Ворвавшаяся в спальню псина оказалась низконогой таксой. Собака эта, как известно, норная и ее мало интересовал человек, дергающий балконную дверь. Но тот, что под кроватью, в норе был ее добычей.

Такса схватила Егора за пятку и потянула не к балкону, а совсем в другую сторону.

Гоша пытался ползти. Такса пыталась тянуть. Силы были равны и дальше возни под кроватью дело не шло.

Вырвавшись на балкон, Гутман перемахнул через перила и глянул вниз. Опять клумба!

Он приземлился удачно. Не для цветов, а для себя. И никто на этот раз не набрасывался на него сзади, не сбивал с ног, не вязал рук.

Оглянувшись, Гутман понял, что Егору, очевидно, удалось договориться с таксой. оН уже стоял на балконе и перебрасывал через перила свои ноги. Здоровая перемахнула легко, а укушенная зацепилась и преодолела барьер только со второй попытки.

Оставалось только прыгнуть и не попасть на застывшего внизу Гутмана. Гоша прицелился, но его опередили. Чьи-то руки обвили талию, другие – плечи. Еще две руки пытались добраться до его шеи.

Гоша рвался на клумбу, но его не пускали. Он один, а против него трое на балконе, не считая собаки… Гутман видел, как над перилами мелькнули мятущиеся ноги и все временно затихло. Чувствовалось, как в спальне двое вяжут Егора, а третий бежит вниз, созывать охранников.

Гутман тоже побежал. Он быстро затерялся в толпе гостей и официантов. От других его отличала только клумбовая грязь и острый взгляд, ищущий варианты спасения.

Взгляд остановился на круглой блестящей «Тойоте». Мало того, что дверца открыта, так еще и ключ зажигания на месте.

Гутман сел, неторопливо захлопнул дверцу и начал тихо выруливать, пытаясь не раздавить ни одного уваровца. Он обогнул джип охраны, проехал мимо ступенек, на которых размахивал руками ошалелый Шишов с разбитой бровью, и, набирая скорость, рванулся к открытым все еще воротам.

Через Бродники он проскочил в гордом одиночестве. Настигать его начали на крутом волжском откосе.

В зеркальце Гутман видел, что из джиповского верхнего люка появилась фигура. Еще одна высунулась по пояс у правого окна. И из левого тоже.

Гутман не видел, что фигуры держали в руках, но догадался еще до того, как первая пуля пробила колесо.

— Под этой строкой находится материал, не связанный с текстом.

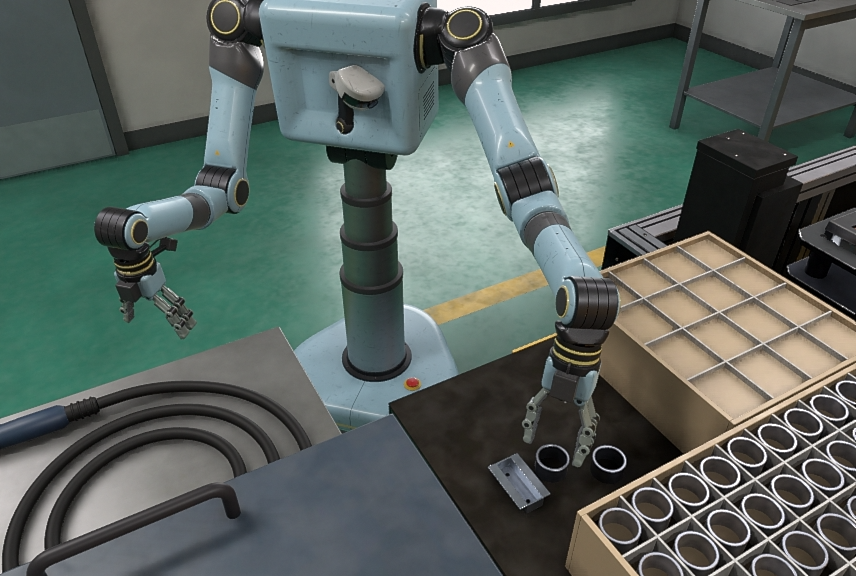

Вывернув влево, он поскакал по кочкам, приминая кусты и давя сусликов. Когда до обрыва оставалось пять метров, он чуть притормозил, открыл дверцу и вывалился на крутой берег.

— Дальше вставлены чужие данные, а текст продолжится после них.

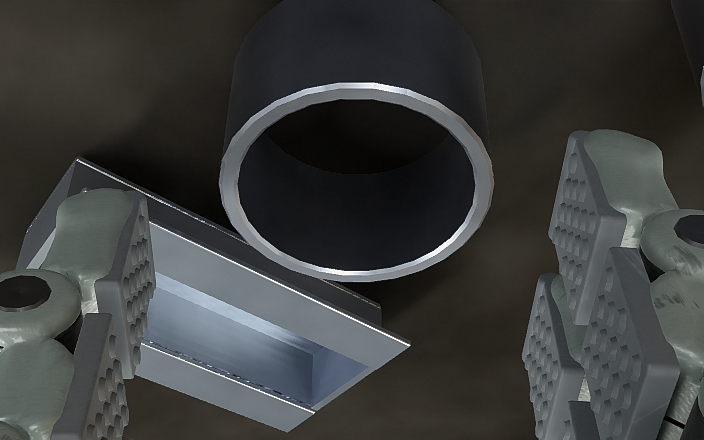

Красота! Слева заходящее солнце высвечивало красавицу яхту, справа вяло падала вниз м сверкала бликами «Тойота».

Гутман нырнул с обрыва и покатился по песку.

Почти одновременно с взрывом «Тойоты» начала салютировать яхта «Марго». Как и было приказано, ровно в девять вечера в честь банкета, в честь радостной встречи господ Шишова и Самсонова матросы начали запускать ракеты, жечь китайские петарды и фейерверки.

С большим удовольствием это делал и матрос Федор Жуков, еще вчера носивший имя Максима Ляхова.

Глава 11

Докатившись до прибрежных камышей Гутман замер. Подниматься во весь рост никак нельзя. Спускаться в воду и плыть тоже нельзя – солнце еще не зашло и с крутого бережка он будет как на ладони, как Чапаев на реке Урал. И конец будет такое же. Даже без пулемета.